So I first encountered your writing years ago when a friend of mine gave me Love and Salt. And my first thought was, how did I not meet this woman? Because our time in Pittsburgh overlapped. And I was really sorry about that fact. And I also recognized in your writing a kindred spirit on a lot of levels, but not the least of which was this real identification with place and the way that place shapes us physically, psychologically, socially, and spiritually. And you do write about Pittsburgh some in Love and Salt, but the place that you keep coming back to is New Orleans. can you describe what it was like growing up in New Orleans?

Jessica:

Yeah, I mean, I was really fortunate to grow up there, because it's magic, and you're just steeped in a sort of enchanted religious environment that doesn't exist anywhere else that I know of, at least in the United States. You know, your life is ordered to the liturgical year, whether or not you're Catholic. And pretty much everyone is Catholic. Even, we used to say, even the Baptists are Catholic. My grandmother was Baptist, and she called herself Batholic. there's this real, I don't know, fluidity among the Christian traditions. There wasn't this dividing wall between Catholicism and Protestantism for me, growing up. It was just all kind of part of the stew, along with voodoo traditions, superstition, Mardi Gras parades with Greek gods on the floats. So just kind of growing up in that, I think it was so important to my imagination and that even though, you know, I didn't grow up in a family of intellectuals or readers. I’m the first person in my family to go to graduate school and only the second to go to college. So I think it just awakened some kind of an intellectual interest in the imagination and religion.

So that's the first thing I would say.

Elise:

Yeah, and I think that that idea that your imagination was brought alive by a place is so important for a life of faith. That imagination actually is crucial to kind of thinking about our faith lives. Do you have other reasons why you think New Orleans won't let you go, or to ask the question another way, why you don't want to let go of New Orleans in your thinking?

Jessica:

Well, primarily it must be because it's where my mother was born and raised in where she's buried. So I have this deep connection to the place as the home of my mother and the place that I feel most connected to her. But I also am really interested in the idea of a place having a sort of presiding spirit or character, which is, you know, comes from the Latin genius loci. I've been looking into the idea that certain places have unique qualities, not just in terms of their geography, but in how they impact our imaginations and our character when we live there. Which, I came to this conclusion because I went through this really strange obsession with 1970s British horror movies about, yeah, about rural religion and its connection to rural landscape and how, when those traditions are forgotten, somehow, the land carries on the tradition, even without the people. So you can still offend the tradition of a place even when the people aren't practicing it anymore. So that gets into, you know, a lot of pagan religion, and the idea that there's a God or a deity in charge of a place.

But I kind of like thinking about it in those terms, because I've moved so much and I've written and so much about feeling disconnected from the land. And I wanted to really deliberately try to reconnect with the places that I've been moving to. And I mean, I move like every two years, just because, I don't know why. I mean, I think I was cursed with an academic itinerant lifestyle. And I never end up getting back to New Orleans. I just keep relocating to random places across the country. And they have more often than not been rural because that's where arts communities are, and liberal arts colleges.

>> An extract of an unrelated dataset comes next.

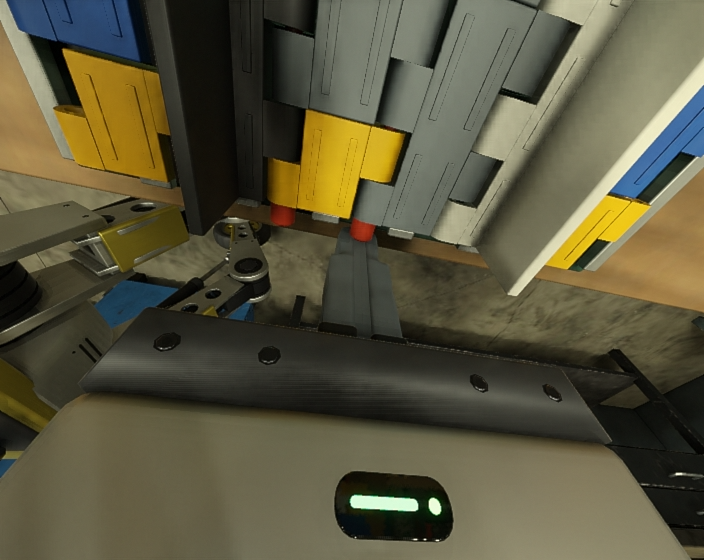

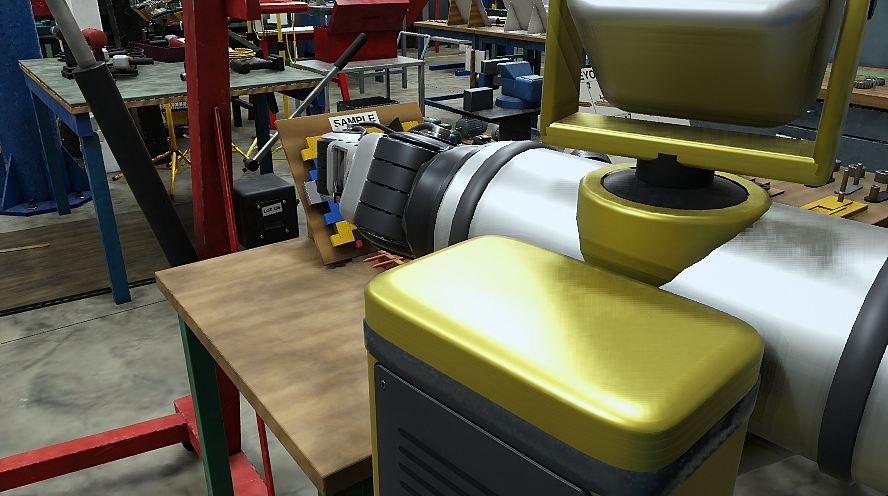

You know, so trying very deliberately to uncover the character of a land, because that's kind of done for you in New Orleans. When you grow up in that area, you don't have to look very far for history or religious tradition. But I've found that a lot of the places I moved lacked that kind of imaginative excitement for me because it wasn't quite as obvious. So I've been very deliberate about trying to uncover it and reconnect with the land in any way that I can, or examine, through my writing, the ways that certain places have changed me by living there and to appreciate the ways that they've changed me and shaped me. Not just through relationships with people, but just from living on a certain plot of earth.

One of the readings that really inspired me to do that as well—I mean, it's not just all this pagan stuff and weird folk horror from England—but was Laudato si. And when I wrote a very in depth feature story, reported feature story about religious sisters, Catholic religious sisters in America who have been at the forefront of the green movement and who have been pioneers of green theology and have reinvented their orders in order to reconnect with the land where their congregations are living, really taken it upon themselves to do the work to reconnect the people in those communities with the land. And I realized that it was a very Catholic thing to do when I read Laudato si, and I saw all of the references that Pope Francis used throughout Catholic history, that it wasn't just the pagans that wanted to connect with the land. It's also our duty to understand our connection to the land and to foster a relationship with land. Otherwise, ecology is doomed when we lose that relationship and neglect to understand our dependence on where we live, you know, everything goes out the window, and we're seeing the effects of that.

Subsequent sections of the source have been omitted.